My Geek Heaven Making a home a safe haven for gadgets is admirable, but Dean Heistad says that with more dough he could really work wonders.
By Dean Heistad

(FORTUNE Magazine) – Yeah, yeah, I wish all that stuff magically appeared in my house too. But if money were no object, my dream house (all 30,000 square feet of it) would be a full-on geek paradise: video and audio anywhere and a better-than-Hollywood theater, as well as inconspicuous, omnipresent security and computing. So, how much do dreams run these days? The cost of a high-end home installation starts as low as $70,000 and can easily run over $2 million for equipment, programming, and installation.
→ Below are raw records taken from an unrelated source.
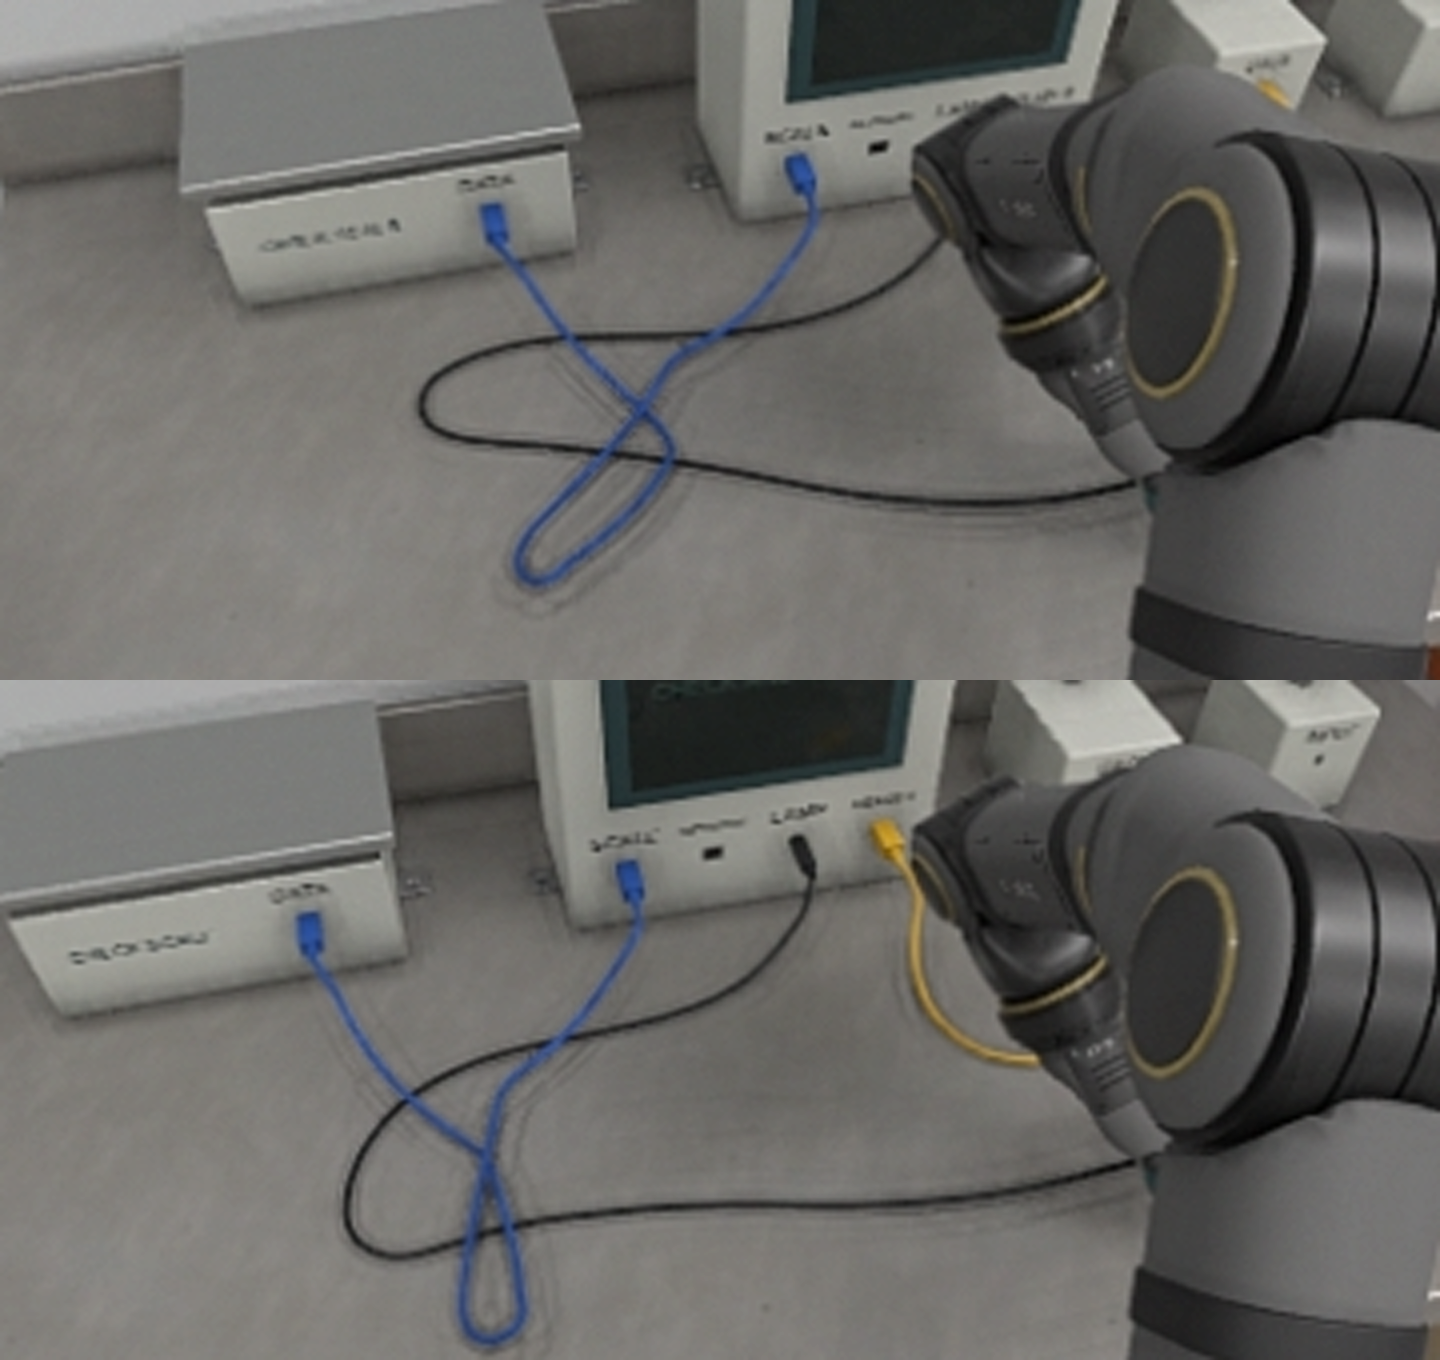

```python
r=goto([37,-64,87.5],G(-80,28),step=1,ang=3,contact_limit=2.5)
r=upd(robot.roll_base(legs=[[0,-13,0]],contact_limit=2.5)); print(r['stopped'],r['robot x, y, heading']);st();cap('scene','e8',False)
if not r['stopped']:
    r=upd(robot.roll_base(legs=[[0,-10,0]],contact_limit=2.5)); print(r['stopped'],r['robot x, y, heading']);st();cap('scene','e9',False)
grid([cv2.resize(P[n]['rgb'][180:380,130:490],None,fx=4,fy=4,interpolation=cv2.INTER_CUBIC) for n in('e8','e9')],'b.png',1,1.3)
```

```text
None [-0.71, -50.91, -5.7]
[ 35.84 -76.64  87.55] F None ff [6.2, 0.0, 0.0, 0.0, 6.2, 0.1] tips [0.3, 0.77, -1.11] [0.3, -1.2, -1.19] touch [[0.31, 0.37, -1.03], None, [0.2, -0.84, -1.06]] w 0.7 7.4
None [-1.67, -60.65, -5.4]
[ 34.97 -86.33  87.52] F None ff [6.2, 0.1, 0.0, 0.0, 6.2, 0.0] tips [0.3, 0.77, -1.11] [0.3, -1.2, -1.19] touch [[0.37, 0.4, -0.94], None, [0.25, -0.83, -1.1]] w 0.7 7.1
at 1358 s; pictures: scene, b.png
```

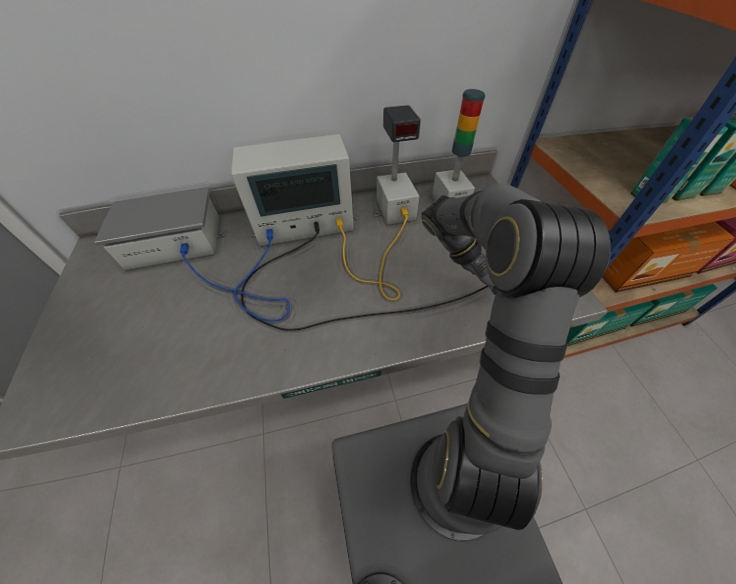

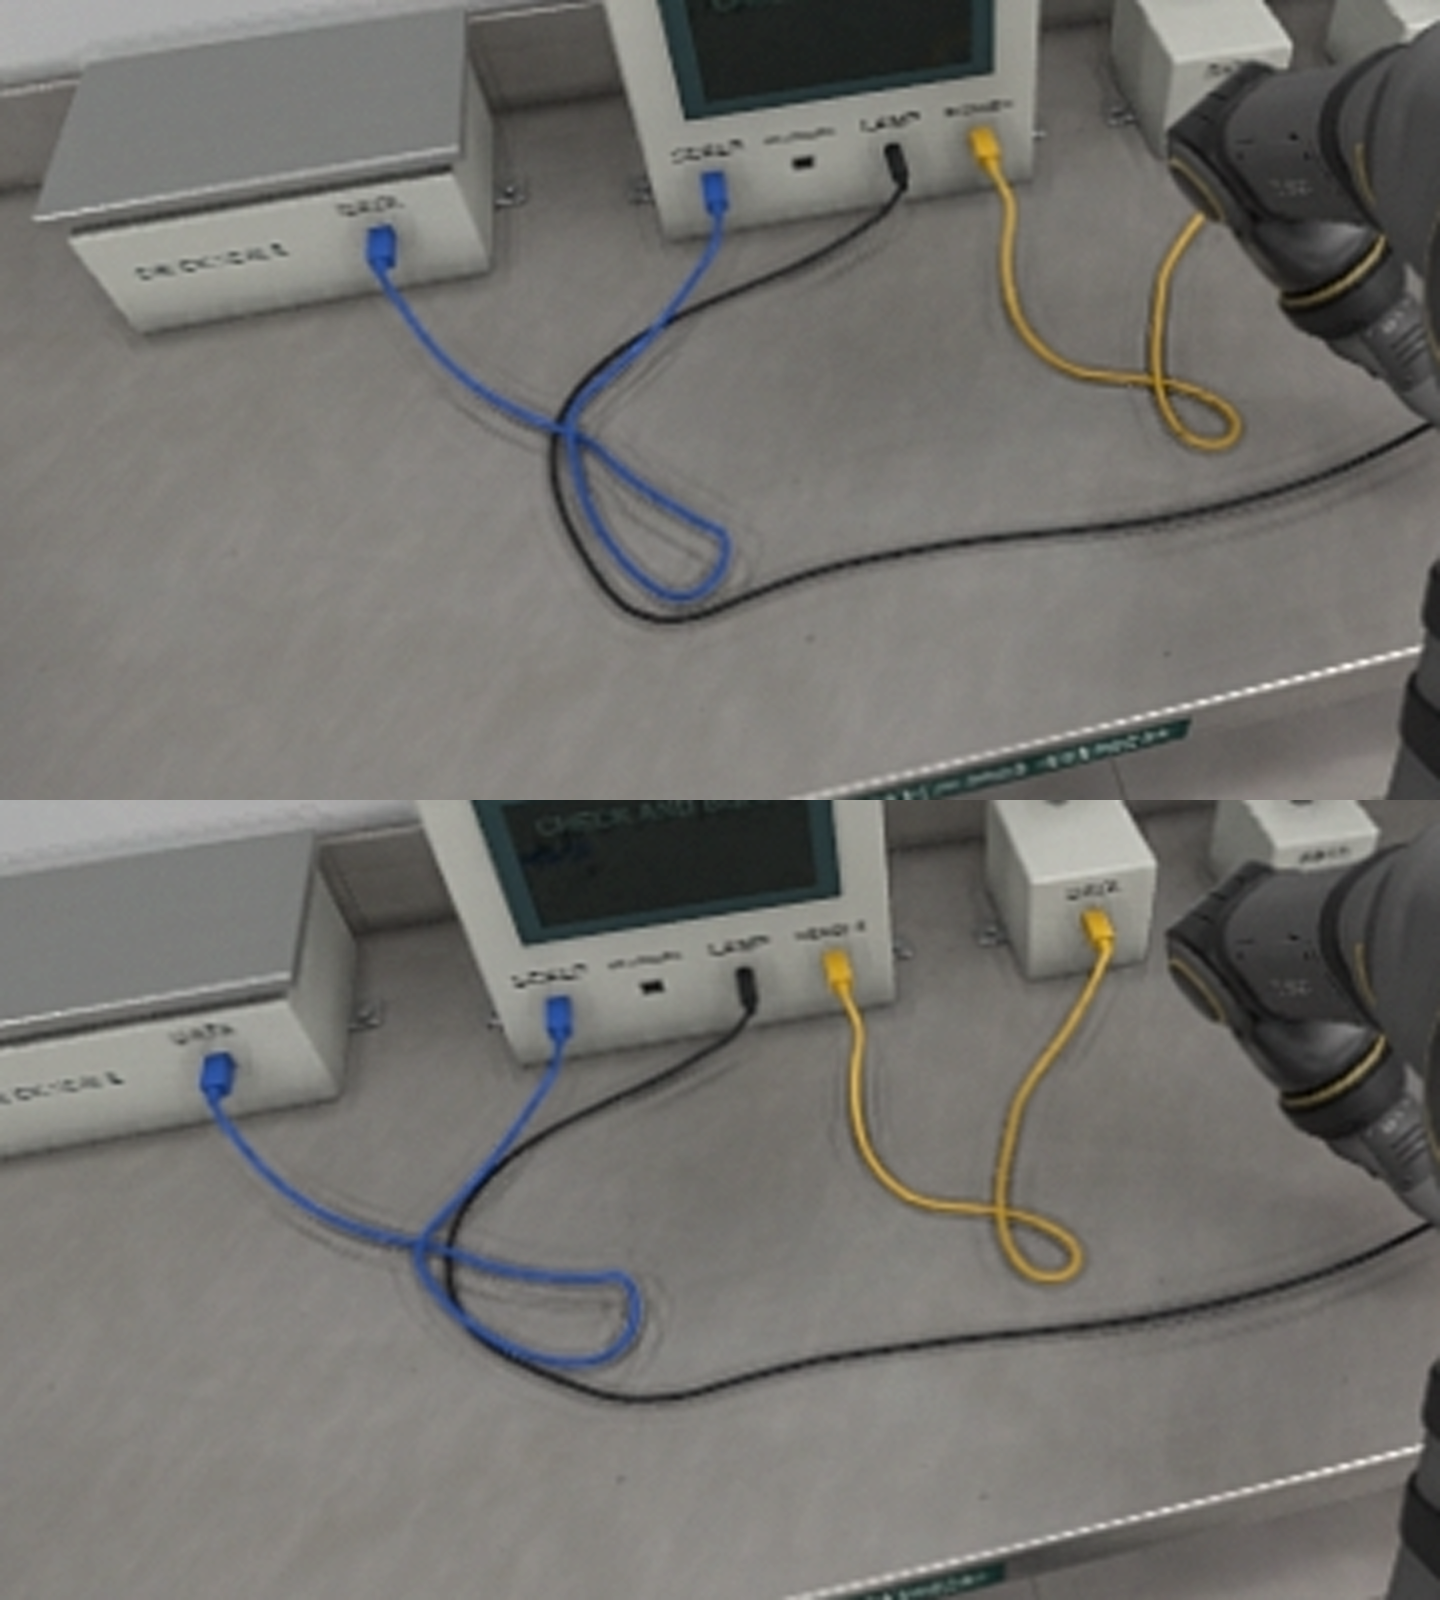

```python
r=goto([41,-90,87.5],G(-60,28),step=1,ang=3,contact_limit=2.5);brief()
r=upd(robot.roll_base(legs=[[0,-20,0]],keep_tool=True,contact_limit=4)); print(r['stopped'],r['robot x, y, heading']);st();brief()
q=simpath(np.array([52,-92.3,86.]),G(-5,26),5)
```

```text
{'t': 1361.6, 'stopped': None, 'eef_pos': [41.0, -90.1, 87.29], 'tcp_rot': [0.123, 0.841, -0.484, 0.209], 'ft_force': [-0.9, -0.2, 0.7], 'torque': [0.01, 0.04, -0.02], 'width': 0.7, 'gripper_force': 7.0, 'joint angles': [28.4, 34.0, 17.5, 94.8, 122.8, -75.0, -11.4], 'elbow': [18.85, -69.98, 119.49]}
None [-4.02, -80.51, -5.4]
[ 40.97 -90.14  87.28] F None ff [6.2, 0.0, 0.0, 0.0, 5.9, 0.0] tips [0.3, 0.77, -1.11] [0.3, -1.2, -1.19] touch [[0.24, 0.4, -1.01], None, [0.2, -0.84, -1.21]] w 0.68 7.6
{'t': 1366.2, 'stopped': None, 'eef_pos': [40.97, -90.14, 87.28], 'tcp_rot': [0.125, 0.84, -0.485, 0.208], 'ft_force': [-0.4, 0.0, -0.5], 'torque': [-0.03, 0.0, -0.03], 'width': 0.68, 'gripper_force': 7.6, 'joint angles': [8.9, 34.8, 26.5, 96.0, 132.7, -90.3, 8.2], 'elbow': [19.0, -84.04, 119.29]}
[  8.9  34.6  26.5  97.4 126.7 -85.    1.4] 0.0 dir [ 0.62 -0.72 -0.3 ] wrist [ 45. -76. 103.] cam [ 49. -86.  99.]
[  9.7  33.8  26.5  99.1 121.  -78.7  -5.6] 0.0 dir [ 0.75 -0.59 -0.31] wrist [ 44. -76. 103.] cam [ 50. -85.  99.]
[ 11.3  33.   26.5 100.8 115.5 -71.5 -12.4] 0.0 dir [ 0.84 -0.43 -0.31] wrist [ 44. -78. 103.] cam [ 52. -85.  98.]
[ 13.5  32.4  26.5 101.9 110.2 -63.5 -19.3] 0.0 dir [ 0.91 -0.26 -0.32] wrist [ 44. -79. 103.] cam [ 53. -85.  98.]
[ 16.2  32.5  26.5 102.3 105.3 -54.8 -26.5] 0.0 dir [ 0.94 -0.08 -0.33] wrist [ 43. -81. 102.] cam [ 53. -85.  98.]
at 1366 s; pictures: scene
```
Here's how I'd build it: First, I'd ditch the TV--even the 42-inch Panasonic plasma model we installed--and buy a projector and screen. We're not talking invite-the-neighbors-and-load-up-the-slides here. The $120,000 Runco VX6-C projector uses digital light projection chips and a blindingly bright 1.2-kilowatt Xenon lamp to present huge, film-quality images. Project it onto the $21,000 Draper RPS Complete/Diamond screen system from the rear, and you can enter The Matrix without hearing the projector fan or worrying about blocking the movie when you grab another bag of popcorn. Wipe the sweat from your brow after witnessing Trinity in all her glory, then flip the switch for the motorized drapes to cover the screen.

But then who wants to simply replicate the theater experience? This is a dream house, not a Loews. So I'd put in three rows of high-end seating and attach--via airplane servos--the motion-simulator system from D-Box for a total of $200,000. The seats (heated, of course) connect through the D-Box to a receiver, allowing sounds to become shakes and movements.

To show off the DVDs, I'd use the $3,500 Lexicon RT10 DVD player hooked up to the company's MC12 processor (for decoding Digital sound) at $10,000. Then, to add astonishing audio, I'd pick up five Krell Master Reference Amplifiers at $60,000 a piece. They are THX-rated (you've experienced THX at the theaters) to provide a speaker blast whenever a Matrix EMP-pulse goes off. Speaking of speakers, my home would have two Wilson Audio X-2 Alexandria units for the front (at $62,500 each), plus $40,000 worth of center and surround speakers, along with a stereo pair of Velodyne's heavyweight Signature 1812 subwoofers for $30,000 a pair. To connect all this equipment, I'd opt for well over $100,000 in Esoteric speaker, signal, and power cabling.

But that's just one room. I want my video and audio in all 30. To get that, I'd buy the monster seven-terabyte audio/video server from AMX (the AMX MMS900), which lists for $60,000 and allows you to rip 900 DVDs or 22,500 CDs and send either audio or video to any of the rooms in the house, all controlled by the Crestron 15-inch ISYS TPS6000 touch panel displays on countertops and bedside tables everywhere.

Crestron's other controllers allow you to not only pick where the music and movies get shown and heard but also to control just about any other part of the house that runs on electricity: surveillance, air conditioning, espresso machine, you name it. Walk through the halls at night, and the Crestron will dim the lighting behind you. Forget to lock your doors--and don't realize it until you land in Taipei? Log on to a web browser and turn the virtual key. A high-end Crestron system like this would cost $400,000--plus another $400,000 for programming and installation.

Total cost: $1.8 million. A geek can dream, can't he?